He settles painfully into his Mercedes 500 SEL outside the Cowboys Center and dials a number on his cellular phone. Busy. He hangs up and grimaces.
Dorsett is hurt, physically and mentally. His left ankle was nearly ripped off in the season opener against the Giants. He suffered a partially torn ligament in his left knee against Atlanta, and now he is worried about his future. He has never been badly hurt in his entire football career. No surgery, no knee problems. At 5'11" and 185 pounds he is of an endangered species, an exotic sprite who survives in the fissures between mountains. His streak of 93 consecutive starts came to an end on Sept. 29. And here it is the Wednesday before the Redskins game and he can barely jog.
"I am so scared," Dorsett says. "Is this how it ends?"
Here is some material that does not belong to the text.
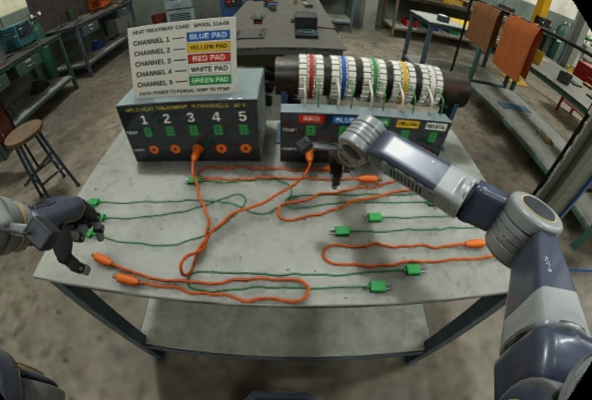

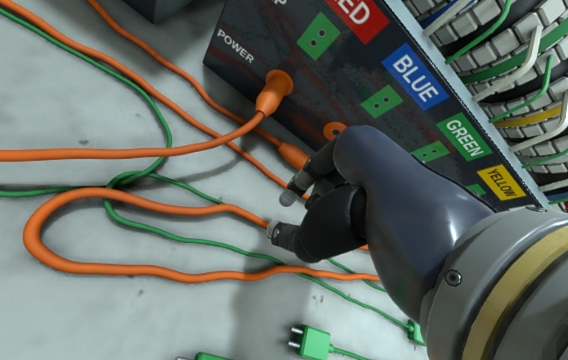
He rubs his knee; he pulls down his sock and looks at his ankle. "The longer you play this game the more invincible you feel," he says softly, as though talking to his leg. "And then you get this idle time, like now, and you don't really feel a part of anything.... All you know is that the system was here before you got here, and it'll still be here after you're gone. You're just a product to be used. The beat must go on."
He dials the number again. Still busy. He is trying to get hold of a woman who sells puppies. Chows. "I have just decided I want a chow," he says. "I like them."
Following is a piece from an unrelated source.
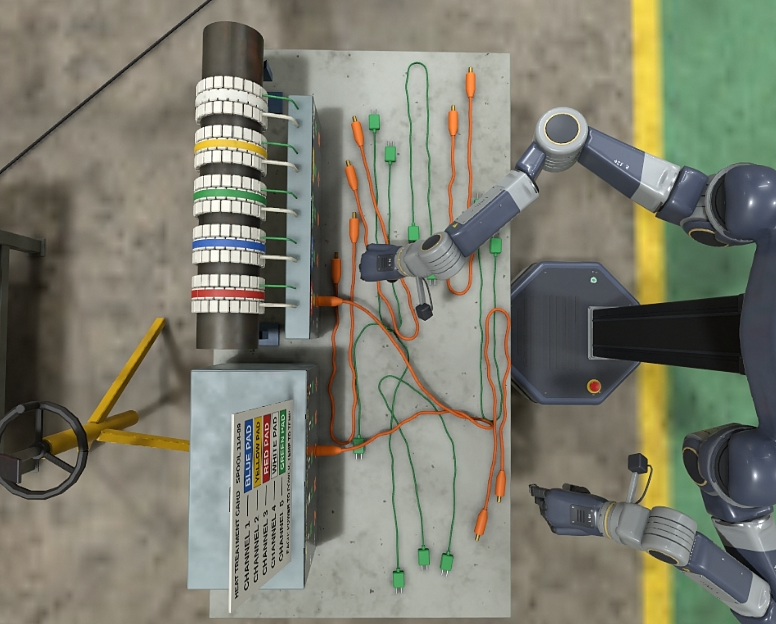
He knows that this dog business is insane, that it neatly displays the personality traits that have made his off-field life such a mess—the impetuousness, the failure to plan for the future, the sentimentality that leads him into traps he would never approach on the playing field. But he can't help it.
"I don't know what it is that makes me want a dog," he says. "I know it'll make a mess around the house. I know it'll drive me crazy. And if I'd had it these last two weeks, with my injuries, it would have had to stay in the garage the whole time." He shrugs, drifting to the larger issue. "But...how do I say this?... I'm me. I can't put on airs. I'm not a phony. I know the way I am hurts me more times than it helps. But somehow it's all tied up with my integrity, and my integrity is the last thing I'm going to let you take from me."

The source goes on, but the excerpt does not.